Аристархов берет у меня тангенту и просит перевести «Сыча», командира разведроты, в закрытый канал. Через минуту сквозь треск прорывается голос: «Дозор, я Сыч, прием!»
— Сыч, я Сыщик, прими адресок и с группой туда побыстрее, забирайте всех и все, что там найдете.
После разговора я перевожу станцию на боевой канал, и сразу же прилетает сообщение: на элеваторе вдалеке замечен человек в гражданском со снайперской винтовкой.
Аристархов долго не думает: «Уничтожить! Как они мне все надоели!» Где-то в километре раздается глухой стук КПВТ, потом два удара, шипение реактивных гранат и глухие взрывы. Все затихает.
— На сегодня всё, — бросает начальник разведки, — всем сбор, по машинам. Едем в бригаду.

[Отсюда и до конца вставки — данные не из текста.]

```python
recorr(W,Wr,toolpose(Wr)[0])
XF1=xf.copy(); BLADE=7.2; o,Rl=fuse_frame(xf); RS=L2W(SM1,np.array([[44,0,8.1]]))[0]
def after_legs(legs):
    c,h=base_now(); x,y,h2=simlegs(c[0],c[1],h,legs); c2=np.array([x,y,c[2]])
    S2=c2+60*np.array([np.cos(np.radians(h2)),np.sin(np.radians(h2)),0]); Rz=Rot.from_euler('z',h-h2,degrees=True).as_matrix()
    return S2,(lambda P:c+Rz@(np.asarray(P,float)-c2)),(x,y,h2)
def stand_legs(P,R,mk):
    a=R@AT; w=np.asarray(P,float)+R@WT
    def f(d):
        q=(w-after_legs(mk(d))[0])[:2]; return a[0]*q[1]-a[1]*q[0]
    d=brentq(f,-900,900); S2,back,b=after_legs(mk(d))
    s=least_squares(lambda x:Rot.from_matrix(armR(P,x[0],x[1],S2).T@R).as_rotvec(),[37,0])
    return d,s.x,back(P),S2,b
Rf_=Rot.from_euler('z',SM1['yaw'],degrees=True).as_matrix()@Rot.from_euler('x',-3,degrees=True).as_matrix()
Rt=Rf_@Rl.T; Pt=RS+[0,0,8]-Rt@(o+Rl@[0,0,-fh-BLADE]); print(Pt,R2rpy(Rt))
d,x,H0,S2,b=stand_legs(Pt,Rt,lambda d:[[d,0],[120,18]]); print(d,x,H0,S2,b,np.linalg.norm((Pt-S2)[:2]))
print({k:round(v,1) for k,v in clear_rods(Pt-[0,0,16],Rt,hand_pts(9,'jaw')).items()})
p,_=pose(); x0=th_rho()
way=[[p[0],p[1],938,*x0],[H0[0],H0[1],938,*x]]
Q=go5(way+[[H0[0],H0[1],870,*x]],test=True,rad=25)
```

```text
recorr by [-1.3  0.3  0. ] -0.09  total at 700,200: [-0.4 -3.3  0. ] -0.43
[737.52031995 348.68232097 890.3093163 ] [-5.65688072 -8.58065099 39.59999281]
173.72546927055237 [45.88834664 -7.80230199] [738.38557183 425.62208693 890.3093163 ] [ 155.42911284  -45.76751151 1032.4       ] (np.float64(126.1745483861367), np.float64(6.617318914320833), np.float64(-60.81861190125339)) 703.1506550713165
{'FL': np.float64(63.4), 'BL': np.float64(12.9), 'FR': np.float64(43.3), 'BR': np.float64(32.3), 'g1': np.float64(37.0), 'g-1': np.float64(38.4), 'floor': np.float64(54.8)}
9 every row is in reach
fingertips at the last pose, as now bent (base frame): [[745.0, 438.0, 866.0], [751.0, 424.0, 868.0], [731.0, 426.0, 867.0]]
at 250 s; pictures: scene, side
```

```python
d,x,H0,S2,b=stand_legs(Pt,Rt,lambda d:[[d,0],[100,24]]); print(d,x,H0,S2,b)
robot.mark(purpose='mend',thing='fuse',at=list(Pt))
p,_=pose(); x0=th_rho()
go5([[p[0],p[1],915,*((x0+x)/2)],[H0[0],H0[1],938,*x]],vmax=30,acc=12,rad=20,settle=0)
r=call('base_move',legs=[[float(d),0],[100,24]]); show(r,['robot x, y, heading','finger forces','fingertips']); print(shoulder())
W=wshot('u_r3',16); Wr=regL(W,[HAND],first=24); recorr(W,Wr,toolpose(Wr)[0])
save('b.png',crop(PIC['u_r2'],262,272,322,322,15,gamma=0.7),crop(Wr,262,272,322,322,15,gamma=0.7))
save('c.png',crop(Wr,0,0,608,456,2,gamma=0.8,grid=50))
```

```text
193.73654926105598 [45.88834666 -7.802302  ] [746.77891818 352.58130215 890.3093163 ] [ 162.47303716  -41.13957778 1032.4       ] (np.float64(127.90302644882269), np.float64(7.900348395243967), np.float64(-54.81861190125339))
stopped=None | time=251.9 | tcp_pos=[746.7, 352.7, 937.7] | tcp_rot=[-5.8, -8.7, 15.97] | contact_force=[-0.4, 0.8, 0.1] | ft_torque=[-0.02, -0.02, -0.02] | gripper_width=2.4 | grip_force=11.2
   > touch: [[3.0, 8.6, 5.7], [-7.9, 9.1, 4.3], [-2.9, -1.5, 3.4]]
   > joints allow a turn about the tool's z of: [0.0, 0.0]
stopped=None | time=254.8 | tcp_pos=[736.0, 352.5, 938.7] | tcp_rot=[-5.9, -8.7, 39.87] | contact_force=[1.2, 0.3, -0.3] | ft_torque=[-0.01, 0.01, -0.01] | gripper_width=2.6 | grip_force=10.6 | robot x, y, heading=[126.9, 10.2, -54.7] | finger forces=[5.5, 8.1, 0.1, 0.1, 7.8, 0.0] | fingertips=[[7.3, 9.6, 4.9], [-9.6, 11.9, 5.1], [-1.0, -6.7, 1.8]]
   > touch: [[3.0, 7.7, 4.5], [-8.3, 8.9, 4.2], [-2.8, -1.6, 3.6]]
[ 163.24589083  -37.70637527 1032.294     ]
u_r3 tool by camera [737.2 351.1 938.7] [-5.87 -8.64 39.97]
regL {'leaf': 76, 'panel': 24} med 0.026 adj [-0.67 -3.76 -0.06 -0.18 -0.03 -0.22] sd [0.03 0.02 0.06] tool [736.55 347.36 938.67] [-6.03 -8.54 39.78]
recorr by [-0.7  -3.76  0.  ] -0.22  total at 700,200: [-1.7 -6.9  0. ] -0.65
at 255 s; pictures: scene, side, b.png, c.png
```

Уже в БТР мне становится страшно, хочется, чтобы быстрее стали видны бетонные блоки нашего КПП и металлические конструкции ангаров завода, на котором мы стоим. Я на автомате передаю боеуправлению контрольные точки, вот уже поворот на бригаду. В голове пульсирует только одна мысль: всё, всё, всё, это всё. Вот я уже на месте зарядки оружия, отстегиваю магазин и засовываю в карман разгрузки, контрольный спуск, предохранитель, автомат стволом вниз и на узел. Сдаю дежурному «калаш» и магазины и только теперь замечаю загадочные улыбки сослуживцев:
— Ну, рассказывайте уже, чего?
— Во-первых, разведка еще до вашего возвращения накрыла этот притон. Разнесли там всех наглухо, изъяли видеокассеты с подрывами, радиостанции, пару автоматов и «Муху». Но это ладно, — рассказывает мне дежурный радист Виталя. — Подтвердили отправку нашей партии. Улетаем шестого мая, всё, через неделю ровно домой. С ЦБУ спускается худой Рамиль Губайдуллин, он слышал в эфире все наши переговоры, в курсе всего и один из первых узнал про партию.

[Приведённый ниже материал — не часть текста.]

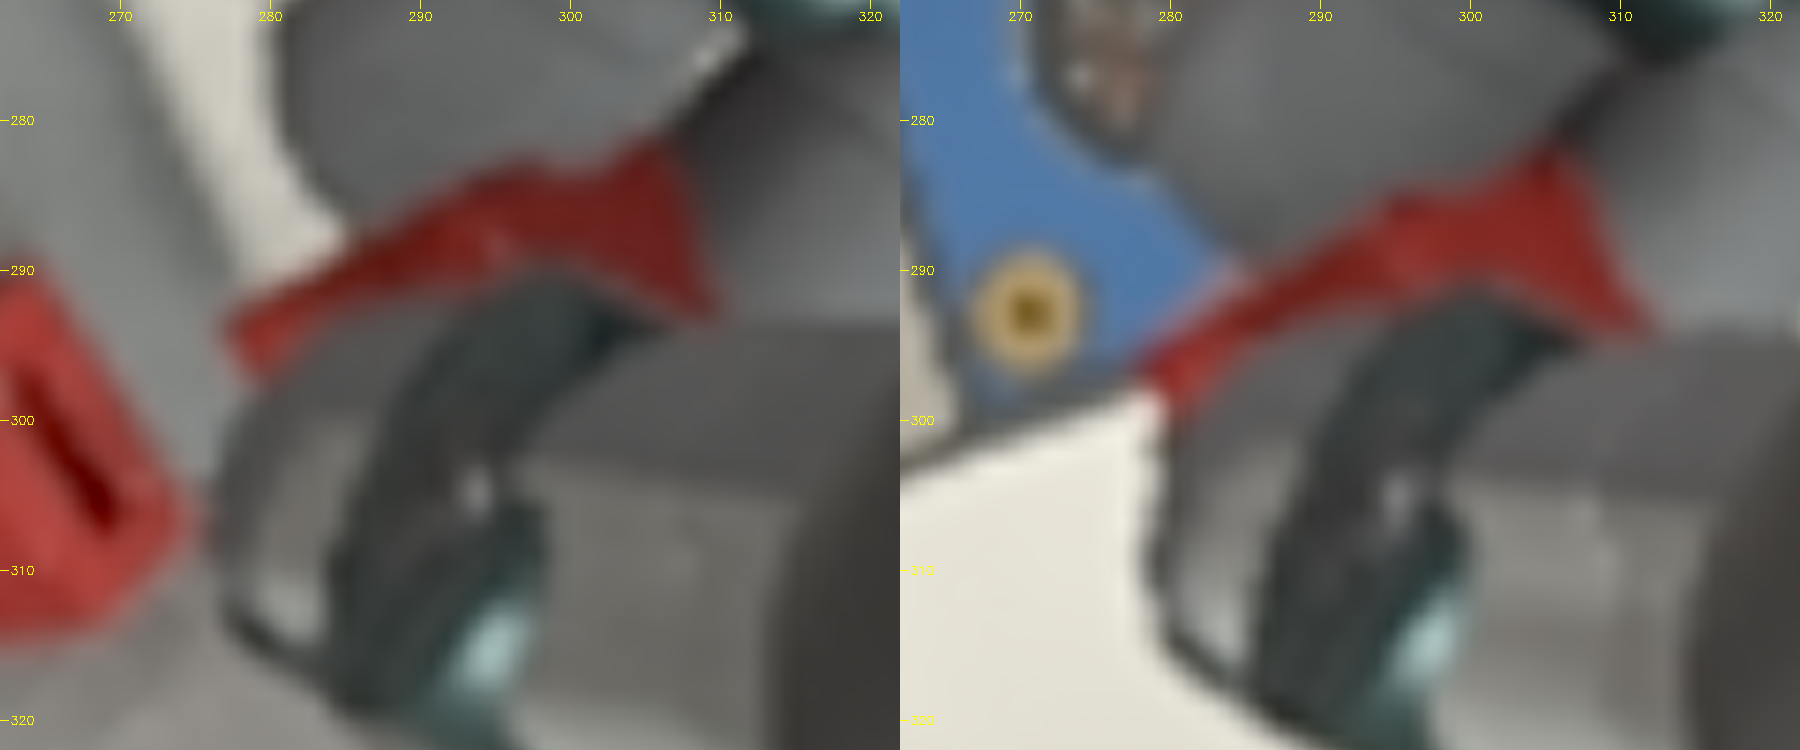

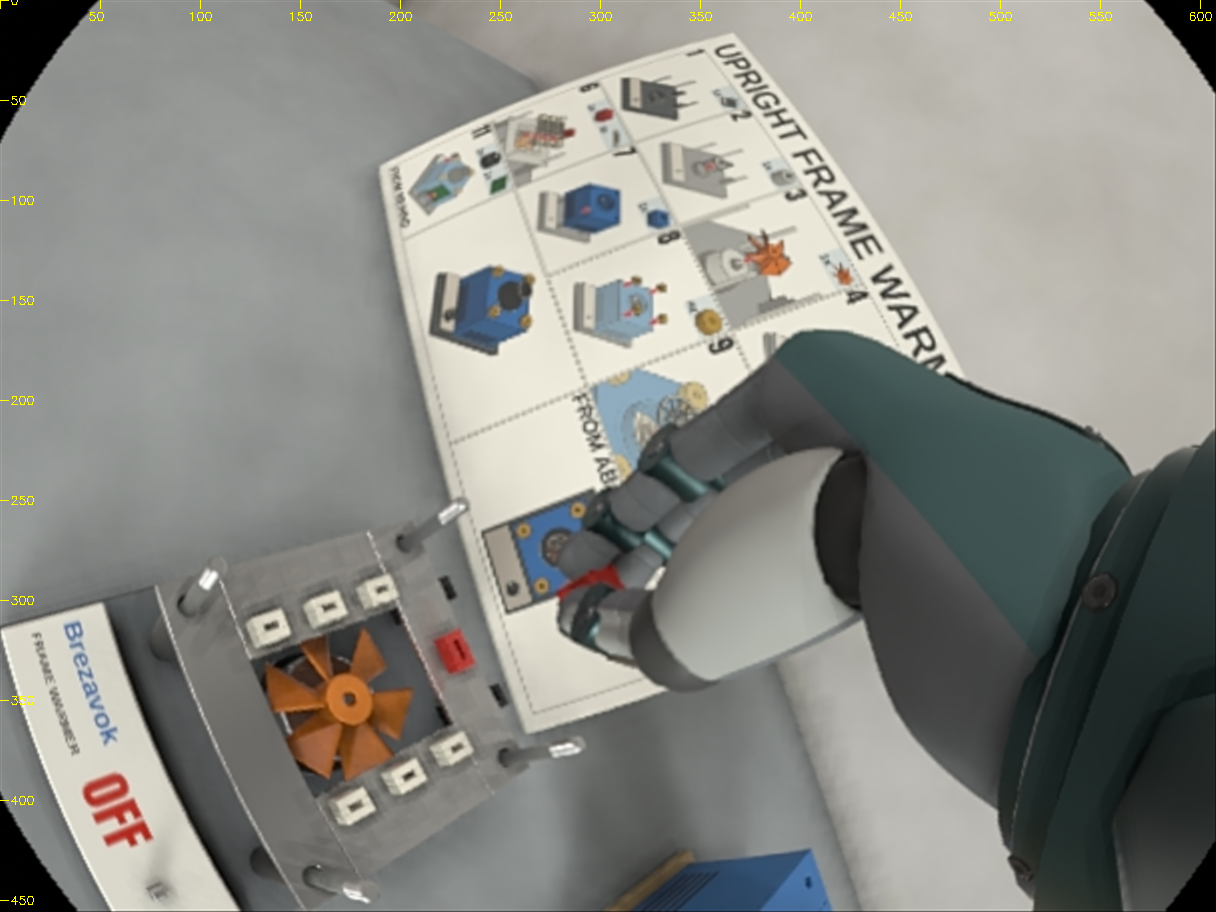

— Я вам еще добавлю, сейчас молодые на сводняке уже, все прикомандированные, не из нашей бригады, но из Московского округа. Теперь всё, нас на сохранение, а новеньких переводят в роту.
— А куда их? Мест же нет спальных, всё под завязку.
— Уже тепло, командир приказал ставить палатку прямо на узле связи. Тут и разместим. Потом мы домой, а они в здание.
— Ладно, Рамиль, пошли в столовку пожуем уже, а то ведь ты, считай, вместе с нами был, а жрать хочется — сил никаких нет.
— Да, слышал все, я бы, наверное, обосрался, кому надо перед дембелем-то болванки обезвреживать? Вы с Бабаем отморозки. Меня от волнения до сих пор трясет и слона сожрать готов.
Возле столовой мы встречаем саперов. Впереди все тот же Бабай с котелком. Я им с ходу говорю, пляшите, братцы-кролики. Все сразу понимают, в чем дело:
— Партия? Когда отправка?
— Итаааак, — изображаю ведущего Якубовича, — наша отправка шестого маааая!
Все начинают пританцовывать и обниматься. Вот это новость! Самая лучшая за сегодня.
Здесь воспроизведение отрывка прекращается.